The key to understanding something read aloud, Willingham says, is prosody — the way words are said, the rhythm of speech, the emphasis and adjustment of tone. The sound of a voice carries tremendous meaning. Willingham cites sarcasm as an example. To say something sarcastically is easy — the speaker’s voice changes slightly. To write something sarcastically, however, invites misinterpretation.
When we read, Willingham says, we interpret words and phrases as if we’re hearing them. We add the vocal embellishments that a person telling a story on “The Moth” adds themselves. We even assign voices to quotes — if we know what the person sounds like (for instance, the president), we imagine the words in their voice. If we don’t know their voice, we invent one. A good narrator knows to do this, either because, as with Zetland, they’ve written the story and know how to convey the proper tone, or, as with the apps, they’re professionals who make a living interpreting text for the ear.
For example, in a narrated article on Audm, Noa, or Curio, the narrators do not say “quote” before reading a quote. Instead, they adjust the pitch of their voice. They may slow slightly if presenting a dense paragraph, or add emphasis to make certain points clearer. They will pitch their voice when they read a mid-sentence aside — like this one — and add a brief pause before and after.
This quality of narration isn’t yet matched by synthetic speech, which is one reason why the apps continue to hire humans to narrate stories. As voice assistants on phones, smart speakers, connected cars, and automated call centers become more common, however, we become increasingly used to hearing computerized voices, while the technology that powers them continues to improve. If we get used to having a conversation with computers, it seems inevitable that we could get used to hearing stories from them, especially if there are financial incentives for the quality of voices to improve.

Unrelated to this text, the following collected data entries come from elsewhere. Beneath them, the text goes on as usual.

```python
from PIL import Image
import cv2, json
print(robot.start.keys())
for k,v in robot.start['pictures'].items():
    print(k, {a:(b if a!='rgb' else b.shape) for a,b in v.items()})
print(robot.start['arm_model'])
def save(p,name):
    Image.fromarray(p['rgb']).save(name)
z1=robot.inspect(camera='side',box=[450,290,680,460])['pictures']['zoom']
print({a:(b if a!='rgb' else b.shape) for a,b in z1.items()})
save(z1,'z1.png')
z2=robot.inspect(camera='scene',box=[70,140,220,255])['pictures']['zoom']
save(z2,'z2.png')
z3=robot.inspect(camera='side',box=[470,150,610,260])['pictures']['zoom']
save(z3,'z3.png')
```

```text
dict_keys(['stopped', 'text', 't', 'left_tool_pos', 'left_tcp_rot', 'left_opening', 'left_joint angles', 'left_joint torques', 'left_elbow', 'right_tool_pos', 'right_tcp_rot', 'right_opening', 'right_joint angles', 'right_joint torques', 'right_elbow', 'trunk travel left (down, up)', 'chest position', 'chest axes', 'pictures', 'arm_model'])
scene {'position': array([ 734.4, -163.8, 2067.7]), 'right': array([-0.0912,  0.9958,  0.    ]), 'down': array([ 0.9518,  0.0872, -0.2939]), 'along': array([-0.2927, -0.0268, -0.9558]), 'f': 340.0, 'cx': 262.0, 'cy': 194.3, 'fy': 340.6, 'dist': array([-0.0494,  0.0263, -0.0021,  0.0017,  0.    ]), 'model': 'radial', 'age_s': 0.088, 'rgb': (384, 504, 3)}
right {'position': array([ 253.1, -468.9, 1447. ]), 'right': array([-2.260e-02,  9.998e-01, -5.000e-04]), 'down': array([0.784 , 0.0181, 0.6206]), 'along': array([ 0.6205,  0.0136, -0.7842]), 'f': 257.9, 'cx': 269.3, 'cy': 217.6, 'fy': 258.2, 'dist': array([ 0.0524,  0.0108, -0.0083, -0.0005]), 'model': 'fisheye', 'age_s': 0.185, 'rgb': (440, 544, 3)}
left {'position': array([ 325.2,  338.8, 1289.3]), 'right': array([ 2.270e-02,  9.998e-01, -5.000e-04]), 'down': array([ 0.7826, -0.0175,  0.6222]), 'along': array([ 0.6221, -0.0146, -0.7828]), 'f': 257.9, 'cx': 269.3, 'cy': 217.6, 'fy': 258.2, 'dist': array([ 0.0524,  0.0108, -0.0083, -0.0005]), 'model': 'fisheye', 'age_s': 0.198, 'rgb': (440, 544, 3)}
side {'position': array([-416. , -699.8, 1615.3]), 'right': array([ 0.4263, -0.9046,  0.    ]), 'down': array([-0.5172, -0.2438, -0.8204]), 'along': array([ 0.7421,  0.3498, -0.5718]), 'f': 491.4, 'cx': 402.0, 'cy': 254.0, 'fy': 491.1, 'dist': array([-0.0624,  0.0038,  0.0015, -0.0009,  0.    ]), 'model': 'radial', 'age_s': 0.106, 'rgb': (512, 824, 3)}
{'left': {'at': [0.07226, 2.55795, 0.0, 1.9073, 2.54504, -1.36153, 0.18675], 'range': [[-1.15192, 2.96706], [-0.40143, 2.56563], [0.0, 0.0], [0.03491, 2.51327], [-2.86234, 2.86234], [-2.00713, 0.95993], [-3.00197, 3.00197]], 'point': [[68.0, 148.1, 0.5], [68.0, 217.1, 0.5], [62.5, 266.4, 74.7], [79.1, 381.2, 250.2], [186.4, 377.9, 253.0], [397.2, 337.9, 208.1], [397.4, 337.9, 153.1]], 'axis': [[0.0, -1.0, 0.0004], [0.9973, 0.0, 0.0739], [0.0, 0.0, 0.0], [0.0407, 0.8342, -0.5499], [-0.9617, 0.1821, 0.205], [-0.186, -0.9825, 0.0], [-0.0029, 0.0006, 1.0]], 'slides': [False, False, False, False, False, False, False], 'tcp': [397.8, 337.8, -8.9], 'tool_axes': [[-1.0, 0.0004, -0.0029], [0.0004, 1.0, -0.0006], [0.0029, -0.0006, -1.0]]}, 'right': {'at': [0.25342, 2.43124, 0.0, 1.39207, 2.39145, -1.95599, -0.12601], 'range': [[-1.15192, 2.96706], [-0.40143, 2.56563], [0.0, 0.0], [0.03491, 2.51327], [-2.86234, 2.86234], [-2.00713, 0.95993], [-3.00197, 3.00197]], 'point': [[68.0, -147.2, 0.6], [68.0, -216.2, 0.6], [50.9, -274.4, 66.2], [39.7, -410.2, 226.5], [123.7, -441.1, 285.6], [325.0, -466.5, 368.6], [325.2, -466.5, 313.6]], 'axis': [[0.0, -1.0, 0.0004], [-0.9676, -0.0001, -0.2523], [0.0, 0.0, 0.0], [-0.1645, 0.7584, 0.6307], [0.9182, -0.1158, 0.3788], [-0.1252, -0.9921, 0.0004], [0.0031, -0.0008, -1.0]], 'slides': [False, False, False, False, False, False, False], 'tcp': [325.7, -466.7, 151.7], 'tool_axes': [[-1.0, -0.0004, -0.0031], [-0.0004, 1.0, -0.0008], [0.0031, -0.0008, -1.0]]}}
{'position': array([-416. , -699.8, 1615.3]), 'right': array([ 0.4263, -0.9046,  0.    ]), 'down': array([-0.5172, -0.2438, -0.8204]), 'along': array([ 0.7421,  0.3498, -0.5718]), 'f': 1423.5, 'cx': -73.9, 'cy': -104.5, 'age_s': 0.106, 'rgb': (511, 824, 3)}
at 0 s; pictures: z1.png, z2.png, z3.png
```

Right now, the incentives to build an app around synthetic narration of news articles aren’t quite there. Play.ht founder Hammad Syed says his app grew out of a web browser extension that turned articles into automated speech. Unable to make it sustainable, Syed converted Play.ht to a service for publishers, encouraging bloggers, and other writers to pay for Play.ht to create narration or podcasts of their articles. “A lot of people engage with the audio, but almost half of them, they stopped before even completing 25%,” Syed says. When Syed asked users why they stopped listening, the most common response was that the speech sounded too mechanical.
To overcome this, Play.ht publishers can now make small adjustments to their synthetic readers to more accurately mimic the prosody of human speech. It’s not entirely clear whether this is enough to bring more users to Play.ht, but this is a recent advancement, and it’s likely the first of many improvements that will bring computer voices closer to human voices. “While it’s not for everybody right now, it’s only going to continue to be better,” says Josh Beckman, the founder of Narro, an app that lets its 300 users turn text articles into machine-narrated podcast episodes. Indeed, some apps, including Pocket and the recently launched news curation service Scroll, maintain their text-to-speech offerings for articles.

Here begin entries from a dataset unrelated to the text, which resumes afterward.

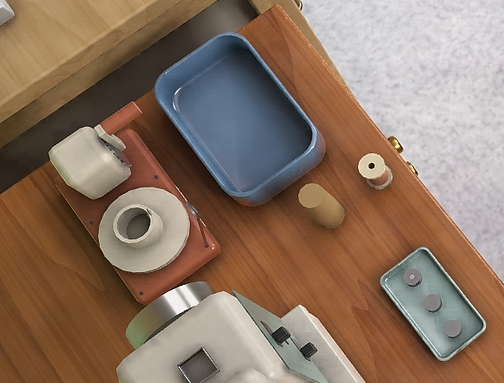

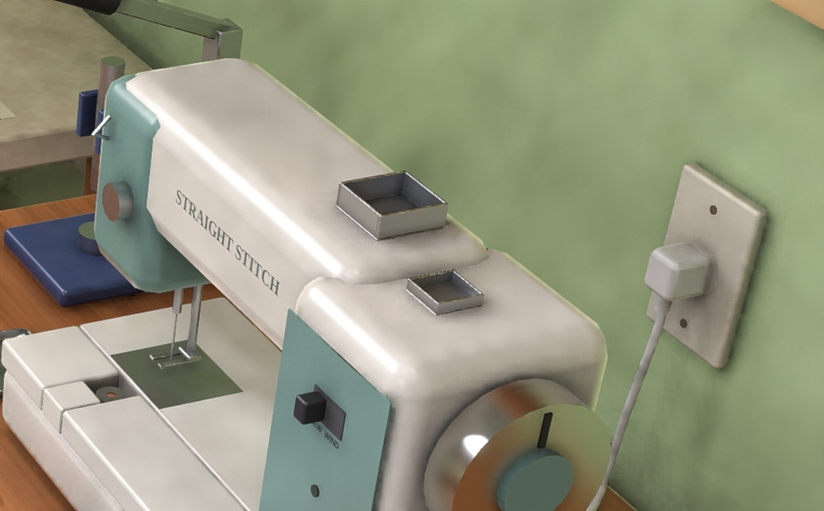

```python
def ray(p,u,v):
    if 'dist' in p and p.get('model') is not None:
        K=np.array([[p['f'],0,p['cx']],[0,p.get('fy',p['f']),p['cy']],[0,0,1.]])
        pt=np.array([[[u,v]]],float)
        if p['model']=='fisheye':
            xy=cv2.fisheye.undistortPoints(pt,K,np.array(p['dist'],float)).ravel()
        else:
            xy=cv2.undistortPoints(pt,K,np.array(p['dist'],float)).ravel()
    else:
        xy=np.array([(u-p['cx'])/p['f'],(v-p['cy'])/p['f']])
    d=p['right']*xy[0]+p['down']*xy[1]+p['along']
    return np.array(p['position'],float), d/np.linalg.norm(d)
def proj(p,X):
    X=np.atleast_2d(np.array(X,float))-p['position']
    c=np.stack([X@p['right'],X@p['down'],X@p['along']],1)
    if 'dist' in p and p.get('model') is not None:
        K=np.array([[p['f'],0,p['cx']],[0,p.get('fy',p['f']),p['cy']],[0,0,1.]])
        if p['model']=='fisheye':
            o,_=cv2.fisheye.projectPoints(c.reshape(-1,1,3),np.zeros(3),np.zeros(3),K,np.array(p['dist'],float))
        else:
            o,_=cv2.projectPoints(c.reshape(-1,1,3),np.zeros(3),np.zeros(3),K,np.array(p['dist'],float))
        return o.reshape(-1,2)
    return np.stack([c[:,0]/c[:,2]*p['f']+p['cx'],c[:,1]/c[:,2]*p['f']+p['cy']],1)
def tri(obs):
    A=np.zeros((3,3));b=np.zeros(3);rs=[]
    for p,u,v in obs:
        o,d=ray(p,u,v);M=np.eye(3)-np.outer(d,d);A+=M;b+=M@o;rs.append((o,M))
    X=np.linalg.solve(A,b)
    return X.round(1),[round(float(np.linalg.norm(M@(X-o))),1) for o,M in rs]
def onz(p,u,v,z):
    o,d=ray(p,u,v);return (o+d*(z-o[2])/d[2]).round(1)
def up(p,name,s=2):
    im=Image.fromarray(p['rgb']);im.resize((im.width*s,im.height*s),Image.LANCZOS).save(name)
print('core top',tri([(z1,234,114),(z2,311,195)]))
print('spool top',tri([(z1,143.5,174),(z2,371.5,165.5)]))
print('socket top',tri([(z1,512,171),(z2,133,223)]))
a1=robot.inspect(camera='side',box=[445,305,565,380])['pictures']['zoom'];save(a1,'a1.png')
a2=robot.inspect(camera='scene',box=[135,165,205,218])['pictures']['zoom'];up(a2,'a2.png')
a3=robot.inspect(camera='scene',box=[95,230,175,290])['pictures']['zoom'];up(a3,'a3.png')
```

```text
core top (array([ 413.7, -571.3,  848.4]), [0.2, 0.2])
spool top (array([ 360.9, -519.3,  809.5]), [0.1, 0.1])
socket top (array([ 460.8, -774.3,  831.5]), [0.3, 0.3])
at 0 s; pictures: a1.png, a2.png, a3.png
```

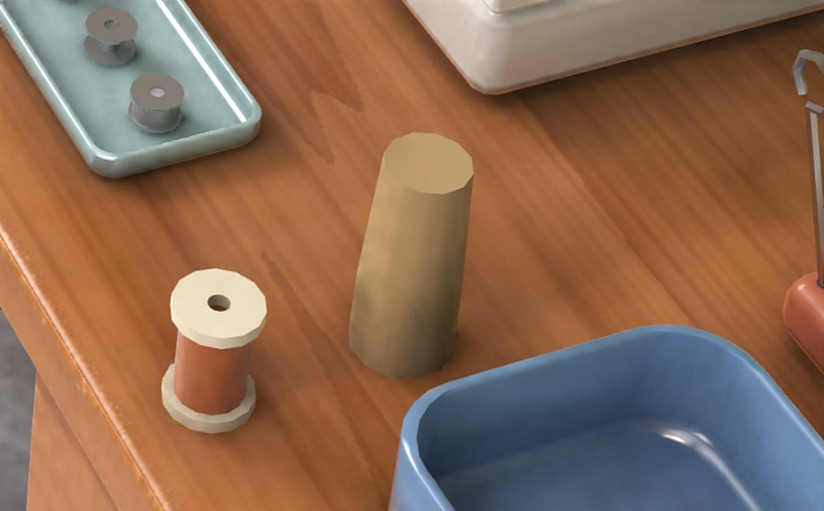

Automated speech reaching human-level quality would present a challenge to apps, as anything could then be turned into audio without any intermediary. Currently, though, the main challenge seems to be standing out from the crowd. The narrated article landscape is like a smaller version of the streaming video world. The three listening apps offer different content, just as Netflix and Hulu offer different shows. A user could pay for all of them, or pick one based on its publishing partnerships, its curation, and other features. It’s these features that the apps are using to distinguish themselves. Bodor says one reason HBR was excited to partner with Noa was the company’s potential to work with Land Rover and Jaguar to get their audio into connected cars. Balikrishnan says he’s thinking about location-aware content suggestions, with articles rising to the top of a user’s queue based on where they are.
As publishers think about where their partnerships take their stories, they’re also thinking about how these stories are written. At Zetland, Mosbech says the writing has “gotten a bit shorter, in terms of sentences and maybe also general length of articles,” in response to the success of narration. And 32 articles into its partnership with Noa, HBR is considering the role audio will play in its future. Hoch wonders if audio considerations might come earlier in the editorial process, rather than at the end when pieces are sent to Noa for narration. “If we get down to what is the point of all this: We are craving information, we are craving learning, we are craving stories being told to us,” Plaut says. “And the means by which it gets to us, I want to think, is more personal preference than anything else.” Or, as Mosbech puts it, “You should always be able to both read and listen.”